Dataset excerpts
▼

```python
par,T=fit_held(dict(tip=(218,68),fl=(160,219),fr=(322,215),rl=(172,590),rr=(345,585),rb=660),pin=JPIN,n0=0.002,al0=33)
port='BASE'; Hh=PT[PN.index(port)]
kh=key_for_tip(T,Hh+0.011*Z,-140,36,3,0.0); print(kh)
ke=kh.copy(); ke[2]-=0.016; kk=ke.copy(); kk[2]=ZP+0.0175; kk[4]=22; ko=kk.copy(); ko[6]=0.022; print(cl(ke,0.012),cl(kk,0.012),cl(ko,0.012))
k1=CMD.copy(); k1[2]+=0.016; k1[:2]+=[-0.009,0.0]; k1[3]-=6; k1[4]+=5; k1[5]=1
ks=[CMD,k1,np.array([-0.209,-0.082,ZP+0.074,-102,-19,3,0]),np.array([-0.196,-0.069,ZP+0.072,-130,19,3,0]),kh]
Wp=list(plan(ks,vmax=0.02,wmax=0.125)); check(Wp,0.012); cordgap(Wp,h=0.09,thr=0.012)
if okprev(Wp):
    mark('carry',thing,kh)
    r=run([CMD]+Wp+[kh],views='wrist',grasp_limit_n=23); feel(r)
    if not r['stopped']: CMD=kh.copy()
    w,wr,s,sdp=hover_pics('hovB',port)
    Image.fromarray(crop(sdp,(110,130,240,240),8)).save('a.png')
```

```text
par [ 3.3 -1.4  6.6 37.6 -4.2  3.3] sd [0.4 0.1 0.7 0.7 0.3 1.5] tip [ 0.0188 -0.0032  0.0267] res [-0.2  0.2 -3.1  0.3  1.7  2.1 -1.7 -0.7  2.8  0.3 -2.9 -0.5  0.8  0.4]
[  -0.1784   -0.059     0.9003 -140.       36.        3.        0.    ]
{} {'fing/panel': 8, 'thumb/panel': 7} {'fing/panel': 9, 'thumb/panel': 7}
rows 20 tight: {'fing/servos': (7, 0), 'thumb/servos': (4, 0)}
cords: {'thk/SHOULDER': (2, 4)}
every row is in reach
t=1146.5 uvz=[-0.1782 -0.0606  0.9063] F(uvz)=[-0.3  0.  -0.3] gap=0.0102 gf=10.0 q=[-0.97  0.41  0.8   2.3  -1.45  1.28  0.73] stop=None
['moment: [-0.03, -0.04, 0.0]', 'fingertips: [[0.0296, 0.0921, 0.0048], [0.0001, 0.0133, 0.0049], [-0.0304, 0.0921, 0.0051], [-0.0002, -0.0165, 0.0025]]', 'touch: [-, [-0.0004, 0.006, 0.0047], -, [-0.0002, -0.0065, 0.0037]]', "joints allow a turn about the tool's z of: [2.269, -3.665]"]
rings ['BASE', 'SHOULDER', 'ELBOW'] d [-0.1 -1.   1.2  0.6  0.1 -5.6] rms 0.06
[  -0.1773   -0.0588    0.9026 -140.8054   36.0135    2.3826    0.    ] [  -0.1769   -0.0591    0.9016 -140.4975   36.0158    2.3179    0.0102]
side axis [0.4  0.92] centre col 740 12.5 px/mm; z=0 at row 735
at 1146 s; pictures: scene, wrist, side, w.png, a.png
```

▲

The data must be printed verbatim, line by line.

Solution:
```python
par,T=fit_held(dict(tip=(218,68),fl=(160,219),fr=(322,215),rl=(172,590),rr=(345,585),rb=660),pin=JPIN,n0=0.002,al0=33)
port='BASE'; Hh=PT[PN.index(port)]
kh=key_for_tip(T,Hh+0.011*Z,-140,36,3,0.0); print(kh)
ke=kh.copy(); ke[2]-=0.016; kk=ke.copy(); kk[2]=ZP+0.0175; kk[4]=22; ko=kk.copy(); ko[6]=0.022; print(cl(ke,0.012),cl(kk,0.012),cl(ko,0.012))
k1=CMD.copy(); k1[2]+=0.016; k1[:2]+=[-0.009,0.0]; k1[3]-=6; k1[4]+=5; k1[5]=1
ks=[CMD,k1,np.array([-0.209,-0.082,ZP+0.074,-102,-19,3,0]),np.array([-0.196,-0.069,ZP+0.072,-130,19,3,0]),kh]
Wp=list(plan(ks,vmax=0.02,wmax=0.125)); check(Wp,0.012); cordgap(Wp,h=0.09,thr=0.012)
if okprev(Wp):
    mark('carry',thing,kh)
    r=run([CMD]+Wp+[kh],views='wrist',grasp_limit_n=23); feel(r)
    if not r['stopped']: CMD=kh.copy()
    w,wr,s,sdp=hover_pics('hovB',port)
    Image.fromarray(crop(sdp,(110,130,240,240),8)).save('a.png')
```

```text
par [ 3.3 -1.4  6.6 37.6 -4.2  3.3] sd [0.4 0.1 0.7 0.7 0.3 1.5] tip [ 0.0188 -0.0032  0.0267] res [-0.2  0.2 -3.1  0.3  1.7  2.1 -1.7 -0.7  2.8  0.3 -2.9 -0.5  0.8  0.4]
[  -0.1784   -0.059     0.9003 -140.       36.        3.        0.    ]
{} {'fing/panel': 8, 'thumb/panel': 7} {'fing/panel': 9, 'thumb/panel': 7}
rows 20 tight: {'fing/servos': (7, 0), 'thumb/servos': (4, 0)}
cords: {'thk/SHOULDER': (2, 4)}
every row is in reach
t=1146.5 uvz=[-0.1782 -0.0606  0.9063] F(uvz)=[-0.3  0.  -0.3] gap=0.0102 gf=10.0 q=[-0.97  0.41  0.8   2.3  -1.45  1.28  0.73] stop=None
['moment: [-0.03, -0.04, 0.0]', 'fingertips: [[0.0296, 0.0921, 0.0048], [0.0001, 0.0133, 0.0049], [-0.0304, 0.0921, 0.0051], [-0.0002, -0.0165, 0.0025]]', 'touch: [-, [-0.0004, 0.006, 0.0047], -, [-0.0002, -0.0065, 0.0037]]', "joints allow a turn about the tool's z of: [2.269, -3.665]"]
rings ['BASE', 'SHOULDER', 'ELBOW'] d [-0.1 -1.   1.2  0.6  0.1 -5.6] rms 0.06
[  -0.1773   -0.0588    0.9026 -140.8054   36.0135    2.3826    0.    ] [  -0.1769   -0.0591    0.9016 -140.4975   36.0158    2.3179    0.0102]
side axis [0.4  0.92] centre col 740 12.5 px/mm; z=0 at row 735
at 1146 s; pictures: scene, wrist, side, w.png, a.png
```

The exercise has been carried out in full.